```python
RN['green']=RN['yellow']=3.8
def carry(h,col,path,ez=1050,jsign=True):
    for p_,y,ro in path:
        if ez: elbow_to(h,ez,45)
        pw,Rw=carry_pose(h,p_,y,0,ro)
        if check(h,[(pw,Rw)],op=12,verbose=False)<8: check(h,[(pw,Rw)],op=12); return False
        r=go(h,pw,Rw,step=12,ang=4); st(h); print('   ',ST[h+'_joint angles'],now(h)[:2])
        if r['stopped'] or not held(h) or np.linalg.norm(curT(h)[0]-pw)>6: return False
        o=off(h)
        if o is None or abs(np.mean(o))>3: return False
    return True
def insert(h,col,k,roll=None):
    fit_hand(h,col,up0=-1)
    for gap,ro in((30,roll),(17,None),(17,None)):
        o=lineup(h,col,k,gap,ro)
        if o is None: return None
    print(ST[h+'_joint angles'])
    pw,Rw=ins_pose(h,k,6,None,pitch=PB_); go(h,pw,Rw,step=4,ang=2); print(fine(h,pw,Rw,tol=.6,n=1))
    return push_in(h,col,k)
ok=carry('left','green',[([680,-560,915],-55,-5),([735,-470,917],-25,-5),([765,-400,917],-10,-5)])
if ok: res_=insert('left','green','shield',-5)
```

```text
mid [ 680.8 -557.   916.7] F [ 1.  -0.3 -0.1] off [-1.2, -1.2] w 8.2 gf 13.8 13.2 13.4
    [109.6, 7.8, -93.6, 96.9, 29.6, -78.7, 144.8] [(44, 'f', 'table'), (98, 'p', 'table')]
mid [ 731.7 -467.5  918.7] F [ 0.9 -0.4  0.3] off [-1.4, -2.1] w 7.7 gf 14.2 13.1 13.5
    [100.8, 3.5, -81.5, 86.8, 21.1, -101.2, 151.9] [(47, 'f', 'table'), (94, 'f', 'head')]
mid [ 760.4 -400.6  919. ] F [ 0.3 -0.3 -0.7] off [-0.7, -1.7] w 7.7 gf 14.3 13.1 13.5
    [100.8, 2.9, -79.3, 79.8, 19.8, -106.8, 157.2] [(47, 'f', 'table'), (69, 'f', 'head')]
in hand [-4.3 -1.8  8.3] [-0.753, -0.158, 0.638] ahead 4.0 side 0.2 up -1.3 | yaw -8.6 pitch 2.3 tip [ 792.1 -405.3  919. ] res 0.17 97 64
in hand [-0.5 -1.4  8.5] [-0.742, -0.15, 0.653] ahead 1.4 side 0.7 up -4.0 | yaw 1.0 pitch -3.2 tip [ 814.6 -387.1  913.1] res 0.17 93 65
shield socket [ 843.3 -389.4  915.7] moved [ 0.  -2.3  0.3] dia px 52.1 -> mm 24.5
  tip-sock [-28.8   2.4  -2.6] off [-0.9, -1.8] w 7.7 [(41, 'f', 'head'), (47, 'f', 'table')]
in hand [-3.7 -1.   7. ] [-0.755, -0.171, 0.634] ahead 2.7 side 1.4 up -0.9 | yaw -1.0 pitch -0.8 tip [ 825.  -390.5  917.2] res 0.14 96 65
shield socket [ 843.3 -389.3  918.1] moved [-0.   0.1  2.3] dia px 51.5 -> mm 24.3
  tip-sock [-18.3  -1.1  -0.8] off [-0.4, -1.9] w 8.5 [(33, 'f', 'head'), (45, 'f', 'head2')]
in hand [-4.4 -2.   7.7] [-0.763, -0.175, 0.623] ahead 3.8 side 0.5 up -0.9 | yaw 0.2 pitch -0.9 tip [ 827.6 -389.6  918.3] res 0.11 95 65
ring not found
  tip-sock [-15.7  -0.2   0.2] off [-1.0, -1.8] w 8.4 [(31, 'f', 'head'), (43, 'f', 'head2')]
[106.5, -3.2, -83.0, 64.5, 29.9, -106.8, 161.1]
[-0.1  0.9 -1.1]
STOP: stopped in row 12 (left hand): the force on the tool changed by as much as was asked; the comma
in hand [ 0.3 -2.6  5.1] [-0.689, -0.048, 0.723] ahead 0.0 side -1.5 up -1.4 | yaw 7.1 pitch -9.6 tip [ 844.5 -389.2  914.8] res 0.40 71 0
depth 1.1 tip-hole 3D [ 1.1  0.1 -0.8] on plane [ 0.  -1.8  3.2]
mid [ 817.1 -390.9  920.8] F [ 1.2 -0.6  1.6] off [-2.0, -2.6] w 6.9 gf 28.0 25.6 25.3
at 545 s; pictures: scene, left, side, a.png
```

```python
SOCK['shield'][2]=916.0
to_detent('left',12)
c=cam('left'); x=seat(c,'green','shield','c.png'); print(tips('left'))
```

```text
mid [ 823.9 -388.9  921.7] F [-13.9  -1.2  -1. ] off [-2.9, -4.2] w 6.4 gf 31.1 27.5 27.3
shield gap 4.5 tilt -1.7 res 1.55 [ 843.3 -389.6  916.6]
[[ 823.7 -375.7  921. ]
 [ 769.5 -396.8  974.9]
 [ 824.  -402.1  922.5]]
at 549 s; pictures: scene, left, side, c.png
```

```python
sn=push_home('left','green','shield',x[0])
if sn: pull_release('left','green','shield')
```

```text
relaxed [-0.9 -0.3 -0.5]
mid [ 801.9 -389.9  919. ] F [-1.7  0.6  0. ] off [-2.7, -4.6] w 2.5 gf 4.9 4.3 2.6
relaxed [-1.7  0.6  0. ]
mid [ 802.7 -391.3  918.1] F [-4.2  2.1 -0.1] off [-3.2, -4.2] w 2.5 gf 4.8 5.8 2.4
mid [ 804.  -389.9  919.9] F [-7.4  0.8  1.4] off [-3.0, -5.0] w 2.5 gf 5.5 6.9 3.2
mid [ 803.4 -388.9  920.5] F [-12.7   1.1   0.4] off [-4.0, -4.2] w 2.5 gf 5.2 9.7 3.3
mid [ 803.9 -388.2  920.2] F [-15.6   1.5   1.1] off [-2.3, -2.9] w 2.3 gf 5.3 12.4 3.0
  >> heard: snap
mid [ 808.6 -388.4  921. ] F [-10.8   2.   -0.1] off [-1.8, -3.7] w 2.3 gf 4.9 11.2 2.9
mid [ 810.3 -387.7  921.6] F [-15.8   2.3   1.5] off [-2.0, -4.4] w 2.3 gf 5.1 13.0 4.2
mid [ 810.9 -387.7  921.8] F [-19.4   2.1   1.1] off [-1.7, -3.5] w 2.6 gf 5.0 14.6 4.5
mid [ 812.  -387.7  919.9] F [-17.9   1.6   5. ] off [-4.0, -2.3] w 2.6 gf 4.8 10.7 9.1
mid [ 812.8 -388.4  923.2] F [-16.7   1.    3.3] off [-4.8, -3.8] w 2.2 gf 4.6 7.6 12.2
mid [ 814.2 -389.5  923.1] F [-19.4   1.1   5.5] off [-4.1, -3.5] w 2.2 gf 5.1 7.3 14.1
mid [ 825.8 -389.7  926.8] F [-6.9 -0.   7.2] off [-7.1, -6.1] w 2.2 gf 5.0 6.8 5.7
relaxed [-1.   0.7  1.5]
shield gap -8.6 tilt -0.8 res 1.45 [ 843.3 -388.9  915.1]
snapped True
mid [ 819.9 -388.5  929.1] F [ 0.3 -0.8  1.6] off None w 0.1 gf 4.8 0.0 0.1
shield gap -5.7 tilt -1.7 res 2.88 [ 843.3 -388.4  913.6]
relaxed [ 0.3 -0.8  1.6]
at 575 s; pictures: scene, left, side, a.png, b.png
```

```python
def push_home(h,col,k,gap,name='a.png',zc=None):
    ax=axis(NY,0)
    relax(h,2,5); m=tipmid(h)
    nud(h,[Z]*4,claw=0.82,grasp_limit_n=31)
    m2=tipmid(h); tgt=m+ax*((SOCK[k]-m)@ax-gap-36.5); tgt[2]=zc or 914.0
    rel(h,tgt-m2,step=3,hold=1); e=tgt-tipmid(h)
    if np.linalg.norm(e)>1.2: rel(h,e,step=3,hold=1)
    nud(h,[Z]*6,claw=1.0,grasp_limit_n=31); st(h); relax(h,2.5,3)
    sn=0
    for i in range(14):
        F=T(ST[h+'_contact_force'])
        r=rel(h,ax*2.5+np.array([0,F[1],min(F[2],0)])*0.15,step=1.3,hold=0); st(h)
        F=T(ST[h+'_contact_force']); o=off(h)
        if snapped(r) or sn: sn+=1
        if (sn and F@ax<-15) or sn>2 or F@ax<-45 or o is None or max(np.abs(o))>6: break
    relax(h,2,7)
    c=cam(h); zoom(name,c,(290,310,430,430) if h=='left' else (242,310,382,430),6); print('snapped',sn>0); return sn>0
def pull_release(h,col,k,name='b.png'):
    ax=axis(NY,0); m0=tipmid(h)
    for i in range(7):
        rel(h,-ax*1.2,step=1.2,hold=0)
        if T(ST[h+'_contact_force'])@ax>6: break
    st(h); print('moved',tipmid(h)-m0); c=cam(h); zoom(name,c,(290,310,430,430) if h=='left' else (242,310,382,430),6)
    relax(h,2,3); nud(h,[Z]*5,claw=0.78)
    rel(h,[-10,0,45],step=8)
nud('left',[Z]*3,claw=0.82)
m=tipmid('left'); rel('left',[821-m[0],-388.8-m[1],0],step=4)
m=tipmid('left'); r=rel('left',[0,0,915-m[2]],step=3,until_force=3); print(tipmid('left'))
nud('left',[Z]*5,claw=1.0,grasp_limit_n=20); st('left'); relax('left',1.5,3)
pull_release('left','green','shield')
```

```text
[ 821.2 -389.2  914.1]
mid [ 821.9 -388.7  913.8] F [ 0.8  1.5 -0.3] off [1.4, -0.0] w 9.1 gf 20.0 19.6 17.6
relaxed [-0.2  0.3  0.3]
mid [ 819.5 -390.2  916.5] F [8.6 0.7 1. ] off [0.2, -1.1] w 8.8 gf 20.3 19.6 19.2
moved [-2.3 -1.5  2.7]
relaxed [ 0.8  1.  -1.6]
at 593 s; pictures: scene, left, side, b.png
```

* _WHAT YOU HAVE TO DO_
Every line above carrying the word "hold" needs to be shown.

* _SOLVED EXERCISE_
    rel(h,tgt-m2,step=3,hold=1); e=tgt-tipmid(h)
    if np.linalg.norm(e)>1.2: rel(h,e,step=3,hold=1)
        r=rel(h,ax*2.5+np.array([0,F[1],min(F[2],0)])*0.15,step=1.3,hold=0); st(h)
        rel(h,-ax*1.2,step=1.2,hold=0)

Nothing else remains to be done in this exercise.